En over andere dingen is het in dit verband niet erg zinvol te praten. Natuurlijk zijn er hier op aarde wetten nodig, maar dat heeft voor God niet de geringste waarde. Dat heeft alleen waarde voor ons in onze verhouding tot andere mensen, maar voor niet-gelovigen is die waarde hetzelfde. Voor God geldt of wij geloven in de opgestane Christus, of wij geloven in God die zondaren rechtvaardigt op grond van geloof. Dan krijgen we eeuwig leven, uit genade. Niet op grond van werken, niet op grond van proberen onze eigen rechtvaardigheid op te richten. Wij moeten instemmen met de weg ter zaligheid die God ons bereid heeft.

Het rentmeesterschap van Mozes en dat van Paulus

Paulus zegt deze dingen als de rentmeester van het Nieuwe Verbond. Voor hen die vallen onder Mozes als de rentmeester van het Oude Verbond, gelden deze dingen niet. Volgens de Mozaïsche wet mocht een man een vrouw wegzenden als in haar iets schandelijks werd gevonden. Uit Jer. 3:8 weten we, dat God (als man) het Tienstammenrijk (als vrouw) heeft weggezonden met een scheidbrief, omdat in deze vrouw iets schandelijks werd gevonden, namelijk overspel (afgodendienst). Door de dood van Jezus is het huwelijk met het Tweestammenrijk nu ook ontbonden en Paulus adviseert de joden zich nu te binden aan een nieuwe man(Christus), wat voor hen dan wel inhoudt, dat ze het rentmeesterschap van Paulus moeten aanvaarden. Wat in dat geval dan vooral van belang is, is dat zij de regels die in dit rentmeesterschap gelden, accepteren en geloven zoals het evangelie van Paulus het hen zegt, vooral wat daarin over Israël wordt gezegd.

Paulus leidt hier al in wat later, in het vierde hoofddeel van de brief, aan de orde komt: de positie van Israël in de tijd van Paulus en in de tijd erna (Rom. 9, 10 en 11). Hoe moeilijk deze situatie voor de joden moet zijn geweest, zien we aan de relatie van Paulus met Petrus.

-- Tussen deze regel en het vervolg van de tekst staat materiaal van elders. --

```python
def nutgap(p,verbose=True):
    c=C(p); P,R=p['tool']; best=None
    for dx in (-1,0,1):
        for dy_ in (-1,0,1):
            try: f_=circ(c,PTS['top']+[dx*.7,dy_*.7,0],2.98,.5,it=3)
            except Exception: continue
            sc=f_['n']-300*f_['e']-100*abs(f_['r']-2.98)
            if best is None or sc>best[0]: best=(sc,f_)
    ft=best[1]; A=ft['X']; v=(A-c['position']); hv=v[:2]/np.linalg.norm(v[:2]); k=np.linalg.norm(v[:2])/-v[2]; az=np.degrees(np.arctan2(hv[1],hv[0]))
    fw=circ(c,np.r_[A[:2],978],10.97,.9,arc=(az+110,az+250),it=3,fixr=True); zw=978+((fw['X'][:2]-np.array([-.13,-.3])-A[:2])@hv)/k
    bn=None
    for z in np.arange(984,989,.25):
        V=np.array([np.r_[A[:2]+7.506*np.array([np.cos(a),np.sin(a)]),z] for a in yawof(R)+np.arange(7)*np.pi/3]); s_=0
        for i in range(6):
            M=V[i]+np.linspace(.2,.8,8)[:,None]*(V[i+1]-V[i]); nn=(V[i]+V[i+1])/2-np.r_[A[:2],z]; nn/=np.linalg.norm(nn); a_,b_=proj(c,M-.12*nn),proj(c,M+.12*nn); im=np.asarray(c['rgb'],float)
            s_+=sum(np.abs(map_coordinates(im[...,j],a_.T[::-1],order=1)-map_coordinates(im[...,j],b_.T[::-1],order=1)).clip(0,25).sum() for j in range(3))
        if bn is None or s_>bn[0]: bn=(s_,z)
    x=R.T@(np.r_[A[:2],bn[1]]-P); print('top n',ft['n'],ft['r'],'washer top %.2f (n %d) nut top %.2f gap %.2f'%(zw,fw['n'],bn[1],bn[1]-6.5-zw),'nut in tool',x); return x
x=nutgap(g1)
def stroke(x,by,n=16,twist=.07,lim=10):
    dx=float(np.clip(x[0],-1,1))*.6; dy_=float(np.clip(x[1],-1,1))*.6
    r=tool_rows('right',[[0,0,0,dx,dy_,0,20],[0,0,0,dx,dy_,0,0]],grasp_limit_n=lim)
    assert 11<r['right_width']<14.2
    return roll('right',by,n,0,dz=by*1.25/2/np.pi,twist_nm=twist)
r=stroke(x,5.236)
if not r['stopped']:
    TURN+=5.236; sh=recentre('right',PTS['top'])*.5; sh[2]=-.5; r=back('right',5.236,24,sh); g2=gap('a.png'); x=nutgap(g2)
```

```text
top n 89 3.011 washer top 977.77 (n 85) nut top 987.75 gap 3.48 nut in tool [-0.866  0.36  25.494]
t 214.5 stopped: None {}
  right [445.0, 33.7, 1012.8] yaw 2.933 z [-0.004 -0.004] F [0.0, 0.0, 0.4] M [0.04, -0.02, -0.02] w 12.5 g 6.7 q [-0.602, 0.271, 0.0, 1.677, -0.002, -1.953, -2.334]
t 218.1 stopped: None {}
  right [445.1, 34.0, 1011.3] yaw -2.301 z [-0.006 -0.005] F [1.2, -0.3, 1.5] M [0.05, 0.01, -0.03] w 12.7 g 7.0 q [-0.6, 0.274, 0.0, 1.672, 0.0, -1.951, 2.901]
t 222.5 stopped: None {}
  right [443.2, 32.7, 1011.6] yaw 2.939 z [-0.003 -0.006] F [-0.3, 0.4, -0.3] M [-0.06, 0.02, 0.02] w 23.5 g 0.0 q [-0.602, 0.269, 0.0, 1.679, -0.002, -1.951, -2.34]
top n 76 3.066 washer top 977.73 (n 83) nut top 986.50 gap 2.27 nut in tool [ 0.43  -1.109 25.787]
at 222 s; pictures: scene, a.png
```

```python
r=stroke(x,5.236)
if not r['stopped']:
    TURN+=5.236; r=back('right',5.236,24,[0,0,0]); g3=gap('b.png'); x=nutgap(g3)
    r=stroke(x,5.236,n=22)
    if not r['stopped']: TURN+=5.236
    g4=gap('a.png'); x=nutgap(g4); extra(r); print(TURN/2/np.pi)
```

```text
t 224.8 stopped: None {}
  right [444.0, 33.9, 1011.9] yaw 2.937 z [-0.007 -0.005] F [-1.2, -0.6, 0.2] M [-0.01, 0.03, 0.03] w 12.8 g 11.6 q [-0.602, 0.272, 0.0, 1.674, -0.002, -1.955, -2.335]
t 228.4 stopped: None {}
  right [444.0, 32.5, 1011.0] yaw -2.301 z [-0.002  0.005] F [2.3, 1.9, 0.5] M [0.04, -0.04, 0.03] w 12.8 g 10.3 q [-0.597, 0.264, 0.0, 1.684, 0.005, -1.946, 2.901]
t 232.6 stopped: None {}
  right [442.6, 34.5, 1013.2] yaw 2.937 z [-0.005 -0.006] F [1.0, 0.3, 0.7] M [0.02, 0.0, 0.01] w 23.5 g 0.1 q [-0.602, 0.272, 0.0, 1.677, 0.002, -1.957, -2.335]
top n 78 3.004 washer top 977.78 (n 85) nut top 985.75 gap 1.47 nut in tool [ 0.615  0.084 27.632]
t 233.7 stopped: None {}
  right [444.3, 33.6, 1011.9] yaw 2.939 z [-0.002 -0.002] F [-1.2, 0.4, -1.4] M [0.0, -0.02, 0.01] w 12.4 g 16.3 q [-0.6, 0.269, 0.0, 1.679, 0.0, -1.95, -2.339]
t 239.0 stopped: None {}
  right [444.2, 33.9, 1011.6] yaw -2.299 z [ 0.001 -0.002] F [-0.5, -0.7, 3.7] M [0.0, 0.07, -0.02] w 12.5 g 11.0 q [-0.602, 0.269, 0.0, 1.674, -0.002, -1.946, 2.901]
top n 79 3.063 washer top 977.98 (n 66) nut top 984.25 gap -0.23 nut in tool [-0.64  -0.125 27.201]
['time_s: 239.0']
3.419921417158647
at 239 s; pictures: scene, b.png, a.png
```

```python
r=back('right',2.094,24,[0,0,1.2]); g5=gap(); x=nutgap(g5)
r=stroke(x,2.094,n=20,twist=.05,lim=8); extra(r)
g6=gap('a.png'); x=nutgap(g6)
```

Petrus was ervan overtuigd dat de Heer spoedig zou terugkomen en dat die wederkomst voor Israël was. Voor Israël zou dan het herstel van het koningschap zijn aangebroken. Volgens die visie dienden zij die uit de heidenen tot geloof kwamen, jodengenoot te worden, zij dienden zich te laten besnijden en zich onder de wet van Mozes te plaatsen. Aan Paulus was geopenbaard, dat de bekering van Israël een voorwaarde was voor de Wederkomst en ook dat Israël zich voorlopig niet zou bekeren. Het heil zou eerst aan de heidenen worden gebracht en die zouden in tegenstelling tot Israël wél horen (Hand. 28:28). Het feit dat de Wederkomst zo lang op zich liet wachten -en voor Paulus zowel als voor Petrus duurde die toen al lang !- had als oorzaak de lankmoedigheid van God, zowel met de bedoeling dat heidenen en Israëlieten de tijd zouden krijgen om zich te bekeren, als met het doel dat voor hen die zich niet bekeerden de toorn van God zou worden opgehoopt. Paulus ziet de heidenen dus niet als jodengenoten, maar als een nieuw volk van God onder een ander rentmeesterschap, dat van Paulus. In zijn laatste brief zegt Petrus, dat Paulus het bij het rechte eind heeft, maar dat heeft heel wat tijd gekost (2 Petr. 3:15, 16). Petrus zegt dus wel dat we maar naar Paulus moeten luisteren, andersom gebeurt dat niet. Integendeel, zie Gal. 2:11-14. Wat Paulus leert over de Opstanding, de nieuwe mens als erfgenaam, de Opname van de Gemeente, daarvan wist niemand, ook in de hemelen niet, ook de satan niet(Efez. 3:9, 10 en 1 Kor. 2:6-16). Nadat in het slot van vs 4 duidelijk is gemaakt dat er pas vruchten voor God zijn ná bevrijding van de wet, zegt vs 5 dat er vóór die bevrijding alleen vruchten voor de dood werden voortgebracht namelijk door in het vlees zijn met hartstochten die door de wet geprikkeld werden. Dit verwijst naar Rom. 6:21. De wet doet zonde kennen en het loon van de zonde is de dood, werd hiervoor reeds duidelijk uiteengezet. De wet voorkomt dus geen zonden, maar doet ze juist toenemen. In vs 5 is sprake van “toen”, namelijk toen we in het vlees waren, dus dit betreft alleen de oude mens en vs 6 spreekt dan over “thans”, dus over de nieuwe mens.